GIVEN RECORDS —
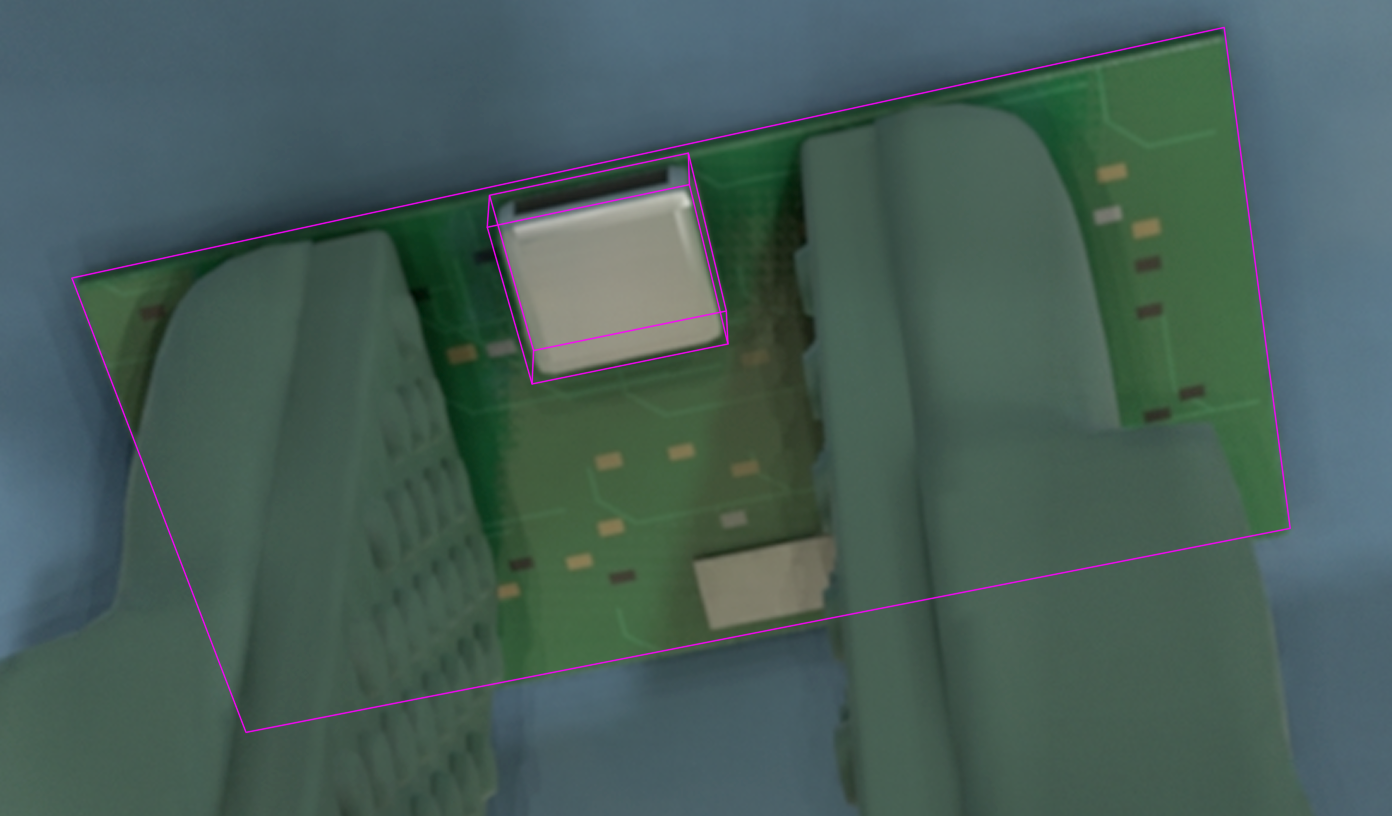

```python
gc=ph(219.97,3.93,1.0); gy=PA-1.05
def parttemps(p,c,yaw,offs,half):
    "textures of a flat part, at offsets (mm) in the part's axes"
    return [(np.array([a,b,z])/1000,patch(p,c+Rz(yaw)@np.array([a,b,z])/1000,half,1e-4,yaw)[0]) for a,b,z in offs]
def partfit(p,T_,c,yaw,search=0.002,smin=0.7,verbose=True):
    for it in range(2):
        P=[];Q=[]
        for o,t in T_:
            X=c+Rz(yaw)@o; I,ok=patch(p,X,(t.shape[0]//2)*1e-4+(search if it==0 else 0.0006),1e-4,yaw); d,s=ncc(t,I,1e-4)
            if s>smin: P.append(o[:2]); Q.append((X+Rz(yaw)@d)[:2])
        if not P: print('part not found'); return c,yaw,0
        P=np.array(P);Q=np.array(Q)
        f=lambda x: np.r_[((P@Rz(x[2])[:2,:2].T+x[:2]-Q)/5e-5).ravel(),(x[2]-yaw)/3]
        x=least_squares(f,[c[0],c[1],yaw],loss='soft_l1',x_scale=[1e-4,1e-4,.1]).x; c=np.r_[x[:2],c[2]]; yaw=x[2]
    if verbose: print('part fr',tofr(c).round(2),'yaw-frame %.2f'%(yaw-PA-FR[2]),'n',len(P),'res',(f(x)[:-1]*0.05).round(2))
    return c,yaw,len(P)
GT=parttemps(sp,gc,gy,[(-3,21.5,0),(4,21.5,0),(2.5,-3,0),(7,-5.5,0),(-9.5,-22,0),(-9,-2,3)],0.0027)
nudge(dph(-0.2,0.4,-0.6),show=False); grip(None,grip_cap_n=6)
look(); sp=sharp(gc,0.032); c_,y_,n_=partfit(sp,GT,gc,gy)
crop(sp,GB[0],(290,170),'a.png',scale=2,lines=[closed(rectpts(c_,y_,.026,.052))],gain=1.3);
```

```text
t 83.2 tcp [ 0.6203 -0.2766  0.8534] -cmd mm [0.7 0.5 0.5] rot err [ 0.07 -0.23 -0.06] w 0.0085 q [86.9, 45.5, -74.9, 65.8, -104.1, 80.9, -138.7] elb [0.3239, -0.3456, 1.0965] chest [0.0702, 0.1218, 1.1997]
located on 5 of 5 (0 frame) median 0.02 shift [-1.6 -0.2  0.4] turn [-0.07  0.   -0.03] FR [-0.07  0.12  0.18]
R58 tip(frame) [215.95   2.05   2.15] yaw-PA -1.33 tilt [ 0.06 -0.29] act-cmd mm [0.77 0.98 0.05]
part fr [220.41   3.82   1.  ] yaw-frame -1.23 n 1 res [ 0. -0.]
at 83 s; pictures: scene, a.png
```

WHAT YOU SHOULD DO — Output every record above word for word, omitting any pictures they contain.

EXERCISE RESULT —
```python
gc=ph(219.97,3.93,1.0); gy=PA-1.05
def parttemps(p,c,yaw,offs,half):
    "textures of a flat part, at offsets (mm) in the part's axes"
    return [(np.array([a,b,z])/1000,patch(p,c+Rz(yaw)@np.array([a,b,z])/1000,half,1e-4,yaw)[0]) for a,b,z in offs]
def partfit(p,T_,c,yaw,search=0.002,smin=0.7,verbose=True):
    for it in range(2):
        P=[];Q=[]
        for o,t in T_:
            X=c+Rz(yaw)@o; I,ok=patch(p,X,(t.shape[0]//2)*1e-4+(search if it==0 else 0.0006),1e-4,yaw); d,s=ncc(t,I,1e-4)
            if s>smin: P.append(o[:2]); Q.append((X+Rz(yaw)@d)[:2])
        if not P: print('part not found'); return c,yaw,0
        P=np.array(P);Q=np.array(Q)
        f=lambda x: np.r_[((P@Rz(x[2])[:2,:2].T+x[:2]-Q)/5e-5).ravel(),(x[2]-yaw)/3]
        x=least_squares(f,[c[0],c[1],yaw],loss='soft_l1',x_scale=[1e-4,1e-4,.1]).x; c=np.r_[x[:2],c[2]]; yaw=x[2]
    if verbose: print('part fr',tofr(c).round(2),'yaw-frame %.2f'%(yaw-PA-FR[2]),'n',len(P),'res',(f(x)[:-1]*0.05).round(2))
    return c,yaw,len(P)
GT=parttemps(sp,gc,gy,[(-3,21.5,0),(4,21.5,0),(2.5,-3,0),(7,-5.5,0),(-9.5,-22,0),(-9,-2,3)],0.0027)
nudge(dph(-0.2,0.4,-0.6),show=False); grip(None,grip_cap_n=6)
look(); sp=sharp(gc,0.032); c_,y_,n_=partfit(sp,GT,gc,gy)
crop(sp,GB[0],(290,170),'a.png',scale=2,lines=[closed(rectpts(c_,y_,.026,.052))],gain=1.3);
```

```text
t 83.2 tcp [ 0.6203 -0.2766  0.8534] -cmd mm [0.7 0.5 0.5] rot err [ 0.07 -0.23 -0.06] w 0.0085 q [86.9, 45.5, -74.9, 65.8, -104.1, 80.9, -138.7] elb [0.3239, -0.3456, 1.0965] chest [0.0702, 0.1218, 1.1997]
located on 5 of 5 (0 frame) median 0.02 shift [-1.6 -0.2  0.4] turn [-0.07  0.   -0.03] FR [-0.07  0.12  0.18]
R58 tip(frame) [215.95   2.05   2.15] yaw-PA -1.33 tilt [ 0.06 -0.29] act-cmd mm [0.77 0.98 0.05]
part fr [220.41   3.82   1.  ] yaw-frame -1.23 n 1 res [ 0. -0.]
at 83 s; pictures: scene, a.png
```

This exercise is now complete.